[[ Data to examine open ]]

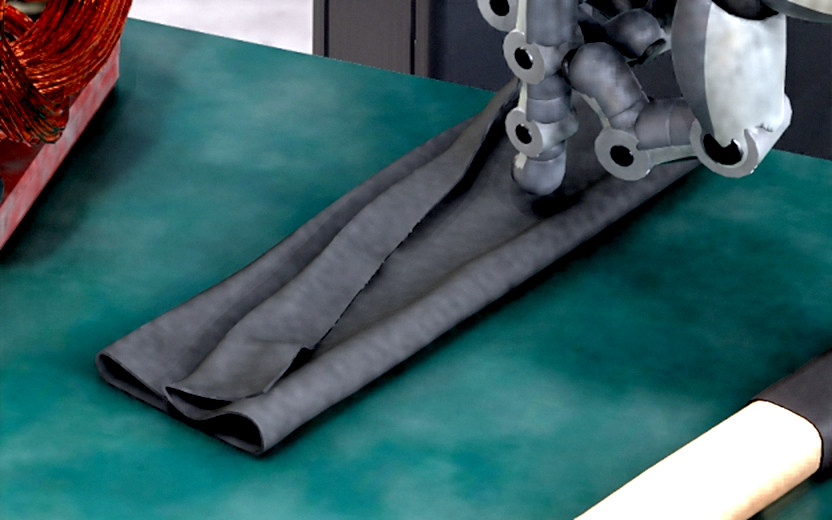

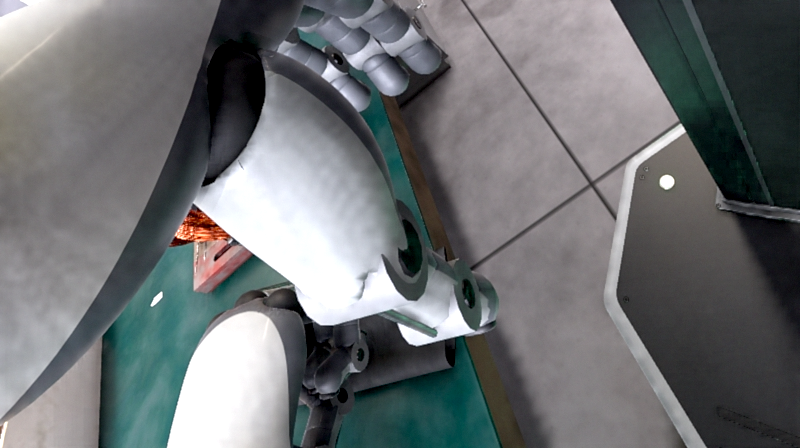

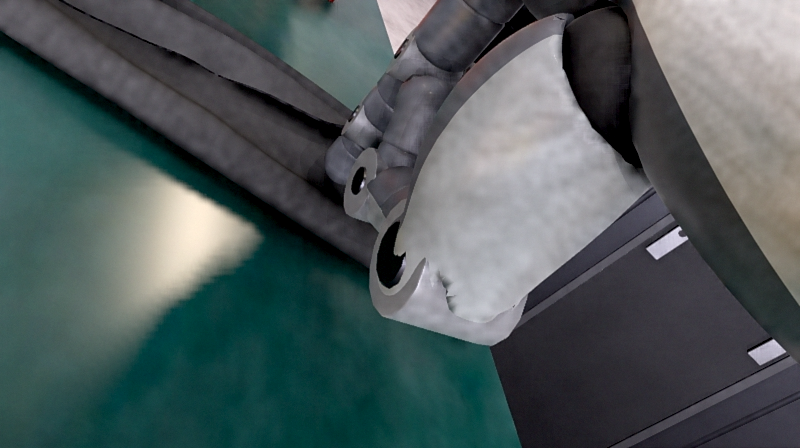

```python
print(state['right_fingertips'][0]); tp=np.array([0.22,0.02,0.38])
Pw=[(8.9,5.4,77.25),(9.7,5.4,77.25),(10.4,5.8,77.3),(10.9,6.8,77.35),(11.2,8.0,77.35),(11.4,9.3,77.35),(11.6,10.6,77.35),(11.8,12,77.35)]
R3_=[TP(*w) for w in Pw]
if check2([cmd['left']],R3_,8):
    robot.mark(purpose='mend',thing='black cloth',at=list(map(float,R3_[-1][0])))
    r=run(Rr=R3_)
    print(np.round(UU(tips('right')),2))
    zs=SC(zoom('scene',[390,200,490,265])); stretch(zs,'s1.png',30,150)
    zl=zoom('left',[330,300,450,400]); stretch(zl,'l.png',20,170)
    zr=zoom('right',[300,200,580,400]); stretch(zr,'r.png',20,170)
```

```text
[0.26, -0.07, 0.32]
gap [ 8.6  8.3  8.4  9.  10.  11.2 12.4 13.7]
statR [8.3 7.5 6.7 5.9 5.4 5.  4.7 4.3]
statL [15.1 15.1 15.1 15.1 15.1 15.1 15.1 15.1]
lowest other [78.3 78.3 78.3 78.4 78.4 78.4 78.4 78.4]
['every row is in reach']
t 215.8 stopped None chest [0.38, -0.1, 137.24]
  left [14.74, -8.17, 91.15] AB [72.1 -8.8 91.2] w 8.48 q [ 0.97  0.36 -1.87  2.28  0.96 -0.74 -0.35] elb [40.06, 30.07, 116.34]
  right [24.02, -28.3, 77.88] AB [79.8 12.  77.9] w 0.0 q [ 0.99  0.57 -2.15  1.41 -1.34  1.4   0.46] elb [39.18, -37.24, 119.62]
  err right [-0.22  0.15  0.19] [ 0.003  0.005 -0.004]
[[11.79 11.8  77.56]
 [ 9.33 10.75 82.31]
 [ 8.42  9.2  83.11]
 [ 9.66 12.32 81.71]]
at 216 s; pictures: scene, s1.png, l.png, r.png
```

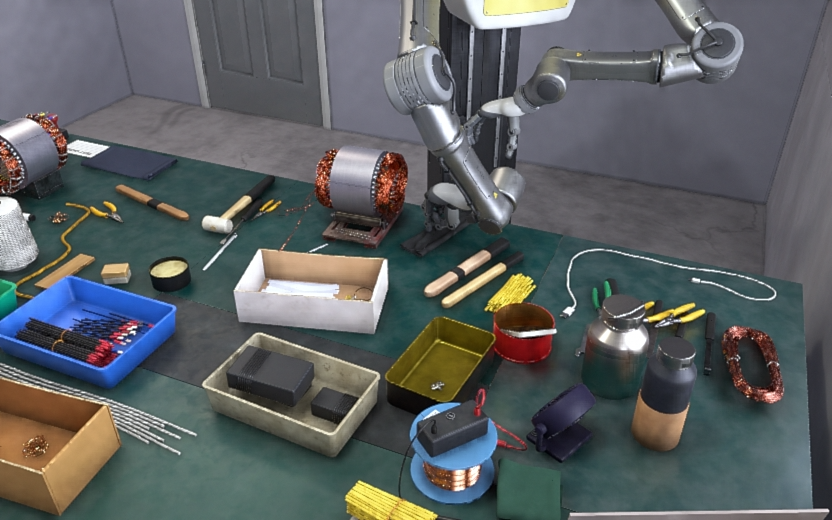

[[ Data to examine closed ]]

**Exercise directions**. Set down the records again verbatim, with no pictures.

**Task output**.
```python
print(state['right_fingertips'][0]); tp=np.array([0.22,0.02,0.38])
Pw=[(8.9,5.4,77.25),(9.7,5.4,77.25),(10.4,5.8,77.3),(10.9,6.8,77.35),(11.2,8.0,77.35),(11.4,9.3,77.35),(11.6,10.6,77.35),(11.8,12,77.35)]
R3_=[TP(*w) for w in Pw]
if check2([cmd['left']],R3_,8):
    robot.mark(purpose='mend',thing='black cloth',at=list(map(float,R3_[-1][0])))
    r=run(Rr=R3_)
    print(np.round(UU(tips('right')),2))
    zs=SC(zoom('scene',[390,200,490,265])); stretch(zs,'s1.png',30,150)
    zl=zoom('left',[330,300,450,400]); stretch(zl,'l.png',20,170)
    zr=zoom('right',[300,200,580,400]); stretch(zr,'r.png',20,170)
```

```text
[0.26, -0.07, 0.32]
gap [ 8.6  8.3  8.4  9.  10.  11.2 12.4 13.7]
statR [8.3 7.5 6.7 5.9 5.4 5.  4.7 4.3]
statL [15.1 15.1 15.1 15.1 15.1 15.1 15.1 15.1]
lowest other [78.3 78.3 78.3 78.4 78.4 78.4 78.4 78.4]
['every row is in reach']
t 215.8 stopped None chest [0.38, -0.1, 137.24]
  left [14.74, -8.17, 91.15] AB [72.1 -8.8 91.2] w 8.48 q [ 0.97  0.36 -1.87  2.28  0.96 -0.74 -0.35] elb [40.06, 30.07, 116.34]
  right [24.02, -28.3, 77.88] AB [79.8 12.  77.9] w 0.0 q [ 0.99  0.57 -2.15  1.41 -1.34  1.4   0.46] elb [39.18, -37.24, 119.62]
  err right [-0.22  0.15  0.19] [ 0.003  0.005 -0.004]
[[11.79 11.8  77.56]
 [ 9.33 10.75 82.31]
 [ 8.42  9.2  83.11]
 [ 9.66 12.32 81.71]]
at 216 s; pictures: scene, s1.png, l.png, r.png
```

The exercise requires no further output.